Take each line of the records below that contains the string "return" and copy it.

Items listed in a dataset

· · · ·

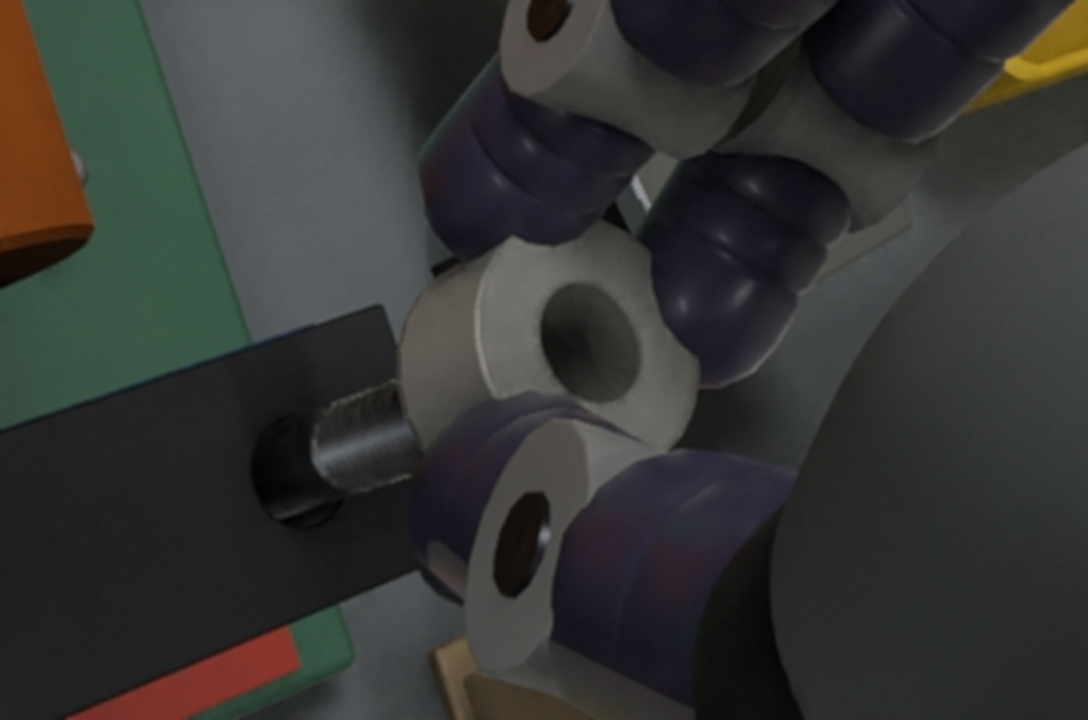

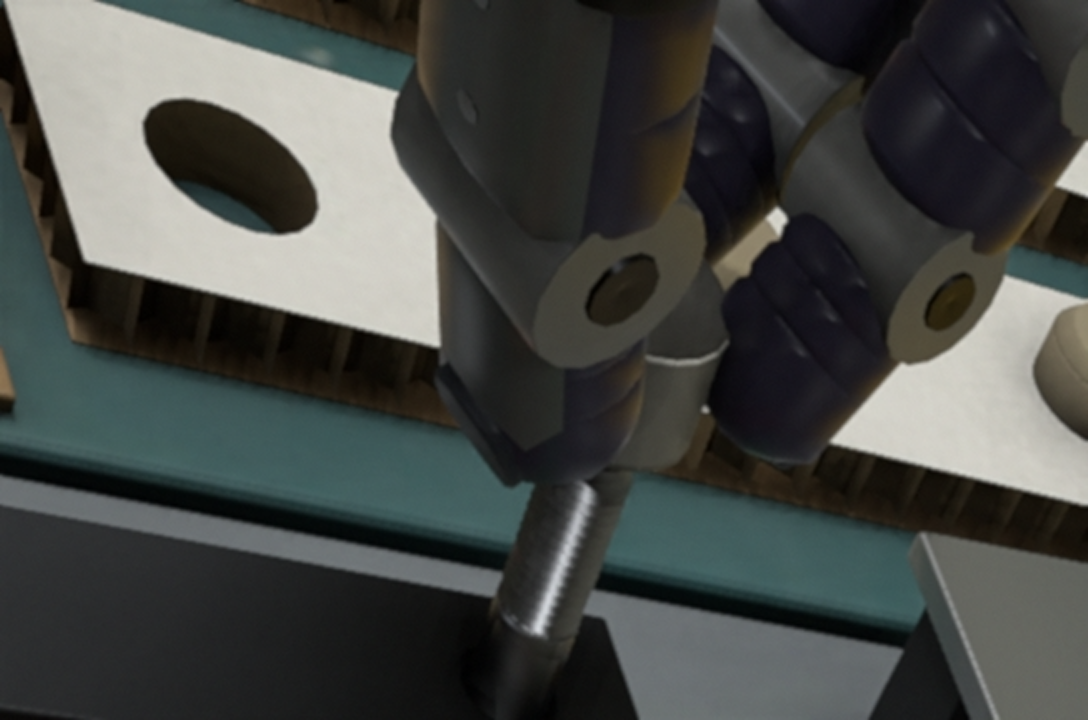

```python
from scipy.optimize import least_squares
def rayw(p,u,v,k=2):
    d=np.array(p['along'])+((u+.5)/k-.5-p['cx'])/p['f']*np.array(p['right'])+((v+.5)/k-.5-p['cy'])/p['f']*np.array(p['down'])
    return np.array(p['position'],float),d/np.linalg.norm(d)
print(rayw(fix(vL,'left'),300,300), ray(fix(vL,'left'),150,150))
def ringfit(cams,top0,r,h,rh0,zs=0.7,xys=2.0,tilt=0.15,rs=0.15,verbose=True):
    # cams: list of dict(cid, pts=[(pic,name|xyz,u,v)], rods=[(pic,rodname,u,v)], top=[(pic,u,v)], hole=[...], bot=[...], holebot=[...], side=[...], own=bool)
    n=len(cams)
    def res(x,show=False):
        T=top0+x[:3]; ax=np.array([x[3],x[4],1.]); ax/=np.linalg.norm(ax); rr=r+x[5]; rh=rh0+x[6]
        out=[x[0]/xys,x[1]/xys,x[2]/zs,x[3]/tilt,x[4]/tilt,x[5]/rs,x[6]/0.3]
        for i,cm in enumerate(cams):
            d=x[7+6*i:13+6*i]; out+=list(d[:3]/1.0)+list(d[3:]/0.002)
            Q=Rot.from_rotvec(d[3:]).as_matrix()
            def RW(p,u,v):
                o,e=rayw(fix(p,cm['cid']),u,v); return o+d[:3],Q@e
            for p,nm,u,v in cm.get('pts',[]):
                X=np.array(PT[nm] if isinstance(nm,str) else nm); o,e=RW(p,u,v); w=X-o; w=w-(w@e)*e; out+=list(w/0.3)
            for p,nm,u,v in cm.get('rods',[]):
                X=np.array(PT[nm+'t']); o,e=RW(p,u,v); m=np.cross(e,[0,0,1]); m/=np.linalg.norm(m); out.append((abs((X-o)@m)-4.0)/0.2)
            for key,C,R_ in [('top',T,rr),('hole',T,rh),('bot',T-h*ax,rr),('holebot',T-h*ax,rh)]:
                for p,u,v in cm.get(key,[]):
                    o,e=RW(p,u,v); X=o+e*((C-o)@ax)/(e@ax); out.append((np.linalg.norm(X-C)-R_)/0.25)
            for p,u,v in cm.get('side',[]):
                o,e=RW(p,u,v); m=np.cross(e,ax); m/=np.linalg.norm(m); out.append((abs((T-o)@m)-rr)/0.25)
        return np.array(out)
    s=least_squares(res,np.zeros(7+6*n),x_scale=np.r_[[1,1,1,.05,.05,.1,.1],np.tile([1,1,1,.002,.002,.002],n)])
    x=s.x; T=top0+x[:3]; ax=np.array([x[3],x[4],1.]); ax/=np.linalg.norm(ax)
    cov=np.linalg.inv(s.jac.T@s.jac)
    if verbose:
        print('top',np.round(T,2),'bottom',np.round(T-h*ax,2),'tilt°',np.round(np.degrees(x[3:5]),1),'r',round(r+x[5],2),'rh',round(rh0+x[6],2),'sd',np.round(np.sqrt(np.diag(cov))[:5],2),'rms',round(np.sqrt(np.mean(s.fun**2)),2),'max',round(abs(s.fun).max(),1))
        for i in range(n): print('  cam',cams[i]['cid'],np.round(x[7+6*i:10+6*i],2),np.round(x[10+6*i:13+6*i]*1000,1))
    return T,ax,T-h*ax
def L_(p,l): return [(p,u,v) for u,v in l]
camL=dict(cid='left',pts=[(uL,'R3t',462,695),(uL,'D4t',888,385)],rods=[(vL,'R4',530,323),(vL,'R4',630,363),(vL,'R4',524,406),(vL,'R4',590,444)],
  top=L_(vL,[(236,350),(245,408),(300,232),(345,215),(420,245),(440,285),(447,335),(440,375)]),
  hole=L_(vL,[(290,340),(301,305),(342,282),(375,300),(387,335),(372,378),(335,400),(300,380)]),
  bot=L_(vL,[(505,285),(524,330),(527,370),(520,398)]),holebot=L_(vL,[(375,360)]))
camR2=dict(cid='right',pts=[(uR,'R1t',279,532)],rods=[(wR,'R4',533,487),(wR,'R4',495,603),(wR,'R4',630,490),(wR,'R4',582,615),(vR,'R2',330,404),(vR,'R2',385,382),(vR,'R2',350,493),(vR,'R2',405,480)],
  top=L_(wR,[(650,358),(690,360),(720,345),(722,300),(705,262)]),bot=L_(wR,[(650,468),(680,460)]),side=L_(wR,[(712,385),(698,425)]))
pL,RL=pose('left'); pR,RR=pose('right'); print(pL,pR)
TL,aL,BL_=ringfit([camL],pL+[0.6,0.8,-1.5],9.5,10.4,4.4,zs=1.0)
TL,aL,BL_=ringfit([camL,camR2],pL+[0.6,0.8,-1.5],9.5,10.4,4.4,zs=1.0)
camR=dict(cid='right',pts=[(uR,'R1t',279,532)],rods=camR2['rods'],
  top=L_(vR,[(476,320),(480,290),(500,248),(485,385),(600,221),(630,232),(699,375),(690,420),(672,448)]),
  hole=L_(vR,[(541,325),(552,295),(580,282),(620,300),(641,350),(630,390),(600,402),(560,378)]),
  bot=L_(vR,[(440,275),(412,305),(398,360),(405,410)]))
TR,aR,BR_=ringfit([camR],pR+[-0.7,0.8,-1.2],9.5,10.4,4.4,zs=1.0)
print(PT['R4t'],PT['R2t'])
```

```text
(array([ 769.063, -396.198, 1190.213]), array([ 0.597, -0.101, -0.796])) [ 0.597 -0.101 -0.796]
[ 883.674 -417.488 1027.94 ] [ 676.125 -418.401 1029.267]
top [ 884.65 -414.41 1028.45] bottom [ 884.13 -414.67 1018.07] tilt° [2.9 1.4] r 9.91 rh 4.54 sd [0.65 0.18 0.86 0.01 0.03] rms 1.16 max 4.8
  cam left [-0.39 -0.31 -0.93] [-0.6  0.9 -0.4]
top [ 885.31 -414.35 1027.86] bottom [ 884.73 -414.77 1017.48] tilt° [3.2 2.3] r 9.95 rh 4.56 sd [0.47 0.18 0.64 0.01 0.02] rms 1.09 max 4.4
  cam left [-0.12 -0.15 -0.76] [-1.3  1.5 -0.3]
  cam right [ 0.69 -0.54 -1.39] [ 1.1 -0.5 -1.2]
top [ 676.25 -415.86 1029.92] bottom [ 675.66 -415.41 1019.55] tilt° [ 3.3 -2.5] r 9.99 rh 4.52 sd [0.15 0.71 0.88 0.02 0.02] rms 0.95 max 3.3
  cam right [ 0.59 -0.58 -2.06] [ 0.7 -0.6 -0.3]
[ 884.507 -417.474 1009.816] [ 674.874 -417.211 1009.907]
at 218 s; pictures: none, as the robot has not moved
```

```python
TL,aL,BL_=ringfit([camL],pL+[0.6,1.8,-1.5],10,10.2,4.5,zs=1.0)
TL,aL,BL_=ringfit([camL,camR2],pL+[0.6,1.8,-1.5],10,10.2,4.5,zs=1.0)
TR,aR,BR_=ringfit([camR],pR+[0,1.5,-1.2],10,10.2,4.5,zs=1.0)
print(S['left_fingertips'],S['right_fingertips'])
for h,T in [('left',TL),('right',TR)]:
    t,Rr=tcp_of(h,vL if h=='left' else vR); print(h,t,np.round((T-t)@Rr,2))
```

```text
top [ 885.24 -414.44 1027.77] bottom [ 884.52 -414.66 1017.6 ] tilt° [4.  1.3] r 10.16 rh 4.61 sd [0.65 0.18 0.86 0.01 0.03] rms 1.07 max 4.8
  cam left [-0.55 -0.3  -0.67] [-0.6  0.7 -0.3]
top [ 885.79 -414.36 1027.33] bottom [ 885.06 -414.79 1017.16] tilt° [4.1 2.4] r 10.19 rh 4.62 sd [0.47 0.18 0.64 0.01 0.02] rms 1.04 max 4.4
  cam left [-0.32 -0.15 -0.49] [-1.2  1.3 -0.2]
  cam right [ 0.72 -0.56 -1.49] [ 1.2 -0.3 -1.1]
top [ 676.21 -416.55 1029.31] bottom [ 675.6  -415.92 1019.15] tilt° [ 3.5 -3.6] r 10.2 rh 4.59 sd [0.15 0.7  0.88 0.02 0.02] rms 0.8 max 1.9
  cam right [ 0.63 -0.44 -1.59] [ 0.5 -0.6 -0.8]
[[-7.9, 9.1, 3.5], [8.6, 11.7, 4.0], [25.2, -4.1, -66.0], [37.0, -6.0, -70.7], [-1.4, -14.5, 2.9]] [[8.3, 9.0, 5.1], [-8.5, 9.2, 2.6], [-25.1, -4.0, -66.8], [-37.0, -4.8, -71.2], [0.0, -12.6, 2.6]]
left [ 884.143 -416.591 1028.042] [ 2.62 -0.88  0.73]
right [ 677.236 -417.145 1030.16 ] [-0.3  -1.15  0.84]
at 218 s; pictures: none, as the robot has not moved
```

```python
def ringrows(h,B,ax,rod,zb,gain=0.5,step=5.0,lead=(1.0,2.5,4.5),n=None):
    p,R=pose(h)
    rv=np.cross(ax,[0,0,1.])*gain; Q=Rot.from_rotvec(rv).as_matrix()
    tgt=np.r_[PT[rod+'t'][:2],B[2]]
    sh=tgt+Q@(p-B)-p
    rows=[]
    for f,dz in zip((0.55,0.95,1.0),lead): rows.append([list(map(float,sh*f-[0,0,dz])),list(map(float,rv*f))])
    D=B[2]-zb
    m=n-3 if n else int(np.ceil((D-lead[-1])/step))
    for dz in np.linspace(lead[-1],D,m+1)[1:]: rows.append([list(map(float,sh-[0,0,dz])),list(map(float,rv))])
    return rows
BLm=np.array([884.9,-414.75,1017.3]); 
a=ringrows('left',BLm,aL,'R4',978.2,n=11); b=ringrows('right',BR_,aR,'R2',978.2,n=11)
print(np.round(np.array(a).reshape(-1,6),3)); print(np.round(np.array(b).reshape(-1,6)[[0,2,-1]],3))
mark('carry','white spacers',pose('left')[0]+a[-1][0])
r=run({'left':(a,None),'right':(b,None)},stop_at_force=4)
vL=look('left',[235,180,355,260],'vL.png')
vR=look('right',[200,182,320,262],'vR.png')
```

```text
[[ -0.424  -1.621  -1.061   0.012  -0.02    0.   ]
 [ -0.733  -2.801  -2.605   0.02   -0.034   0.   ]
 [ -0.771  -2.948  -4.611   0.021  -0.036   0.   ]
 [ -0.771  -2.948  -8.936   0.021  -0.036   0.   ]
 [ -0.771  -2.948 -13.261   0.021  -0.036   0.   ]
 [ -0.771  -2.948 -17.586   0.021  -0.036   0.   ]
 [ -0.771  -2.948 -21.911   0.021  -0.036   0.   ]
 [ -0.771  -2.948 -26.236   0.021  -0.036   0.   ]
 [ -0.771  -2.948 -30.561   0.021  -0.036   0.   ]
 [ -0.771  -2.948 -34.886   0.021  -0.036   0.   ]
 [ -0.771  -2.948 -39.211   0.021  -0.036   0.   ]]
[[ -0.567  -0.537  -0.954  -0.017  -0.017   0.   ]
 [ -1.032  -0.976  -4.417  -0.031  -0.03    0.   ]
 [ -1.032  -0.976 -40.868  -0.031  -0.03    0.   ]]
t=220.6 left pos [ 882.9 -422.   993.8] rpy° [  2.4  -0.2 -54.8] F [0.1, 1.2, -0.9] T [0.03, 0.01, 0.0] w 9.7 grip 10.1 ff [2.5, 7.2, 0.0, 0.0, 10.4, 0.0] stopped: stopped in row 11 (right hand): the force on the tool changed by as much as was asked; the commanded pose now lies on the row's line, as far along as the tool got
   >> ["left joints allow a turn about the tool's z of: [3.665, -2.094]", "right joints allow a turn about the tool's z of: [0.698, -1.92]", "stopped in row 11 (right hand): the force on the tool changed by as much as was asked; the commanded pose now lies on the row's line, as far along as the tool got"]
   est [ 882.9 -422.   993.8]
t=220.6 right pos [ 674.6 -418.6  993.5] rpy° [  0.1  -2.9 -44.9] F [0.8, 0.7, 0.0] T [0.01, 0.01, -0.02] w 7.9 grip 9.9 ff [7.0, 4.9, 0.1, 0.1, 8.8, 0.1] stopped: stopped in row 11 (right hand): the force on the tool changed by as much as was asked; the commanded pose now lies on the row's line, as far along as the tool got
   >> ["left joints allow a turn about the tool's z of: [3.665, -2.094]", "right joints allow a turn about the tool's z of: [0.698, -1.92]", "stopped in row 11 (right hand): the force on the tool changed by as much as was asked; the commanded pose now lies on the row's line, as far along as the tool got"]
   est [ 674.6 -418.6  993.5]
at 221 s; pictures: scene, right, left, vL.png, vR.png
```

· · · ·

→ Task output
    return np.array(p['position'],float),d/np.linalg.norm(d)
                o,e=rayw(fix(p,cm['cid']),u,v); return o+d[:3],Q@e
        return np.array(out)
    return T,ax,T-h*ax
def L_(p,l): return [(p,u,v) for u,v in l]
    return rows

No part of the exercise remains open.